Podés quedarte con mi cerebro si te place
Skyline es una película infernal, infernalmente gozosa. No voy a contar acá de qué se trata porque mi cumpa Santiago ya lo contó, pero voy a contar de qué se trata (¡muejejeje!, pure evil no es una marca de puré). Skyline es una fábula demente donde el mal viene bajo la forma de luces azules para hacernos desear que nos lleve –me da calor, me da poder, sé que hace mal pero por favor dame un poco más de eso. Los contactos con esa fuerza son desde el principio pura vibración de intensidad, éxtasis frente a aquello que seduce y penetra en el cuerpo, brota bajo la piel. Pero la decisión mayor de la película es que se trata de un terror que muta todo el tiempo, siempre de formas bellas, burdas, subacuáticas, ya no se sabe si tecnológicas o también animales.

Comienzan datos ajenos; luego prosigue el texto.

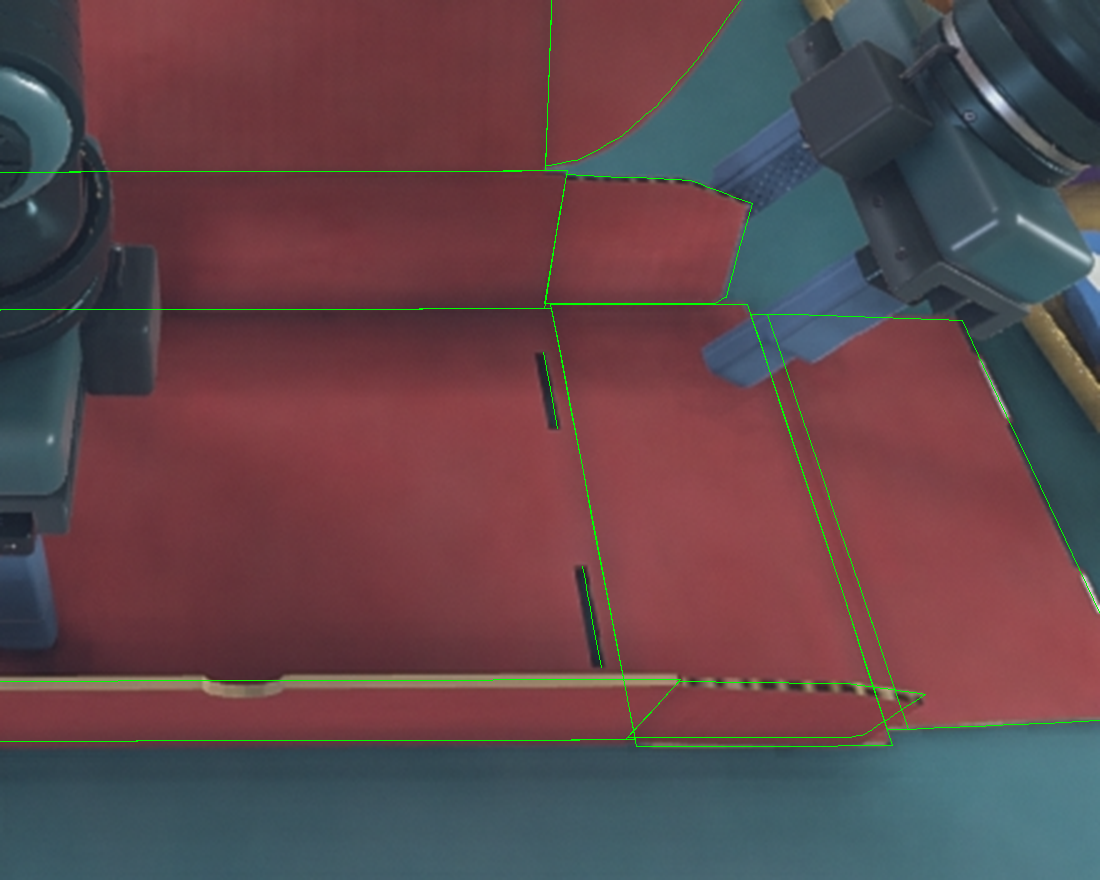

Esto es lo mejor de Skyline: desde el principio, el mal externo –alienígenas, bah: eso que estábamos esperando desde siempre- invade y llena el plano desde el fondo, se acerca a la superficie de la pantalla hasta tocarnos a nosotros, y sabemos entonces que no hay manera de que nadie se salve. Ahí está la imagen del viejito y el negro, ocultos detrás de una mesada de cocina, en primer plano, y la bestia tentacular flexible al fondo estirándose para llegar, más seductora que una salvación ya no deseada. El tema es cuánto vamos a desear que también nos absorban a nosotros, y con qué intensidad, en medio de un sonido de bajos trepidantes que hace sentir como si temblara el suelo abajo, vamos a pedirlo.
Por eso esta película fascinada con el mal tiene su equivalente en amarillo en esa otra película que amo, Sunshine: Alerta solar, puro deslumbramiento con esa luz que puede aniquilarte, y por eso la fiesta de destrucción en la que pronto se convierte todo tiene su antecedente más inmediato en la brutal, hiperbólica 2012. Sobre todo en los detalles felices de que un helicóptero sea tironeado por tentáculos gigantes como si fuera de juguete, y en el momento divertido, absurdamente coreográfico de la parejita librada a su suerte en la terraza que llega a agacharse justo cuando los restos del avión encendido pasan sobre sus cabezas para ir a estrellarse en una nave. Igual que ese John Cusack escapando de una grieta que parte la tierra para llegar justo a subirse a la avioneta, al filo de, como un acróbata imposible de videojuegos en un segundo delirante y eufórico, mientras todo se cae alrededor.
Absurda y fantástica como los desastres que nos encantan, Skyline sin embargo tiene sentido, para el que quiera verlo. Porque en el mundo vencedor que elimina ese “afuera” que es el mundo nuestro –vean cuando los protagonistas entran por fin en la nave dejando atrás un exterior que se anula por completamente destruido- después del beso más bello del año, la victoria es la de una forma de ¿vida? que primero había convertido nuestro cielo en un fondo del mar lleno de denso humo –naves como calamares y medusas- y después había seducido a todos con un poder-calor, algo que dan ganas de mirar, que pide como precio tu cerebro. Y lo consigue.
A partir de ahí, la apertura de todas las metáforas. Pero a mí no me importa nada de eso; me importa que estuve ahí, y quise que las luces azules me alcanzaran, harta de nuestro mundo. Porque frente a los marrones y verdes opacos, a la luz blanca y fría de Los Angeles, ese brillo parece lo único deseable. Ah, y cuando la nave mayor explotó como un amanecer que llenó la pantalla y se volvió a rehacer de sus esquirlas, estuvo el pánico frente a esa fuerza que hasta podía hacer a la película dar marcha atrás, controlándolo todo, mientras todos hacíamos que corríamos para el otro lado. Y es que tampoco se puede escaparse de un cine que funcione así. ¿No les encanta?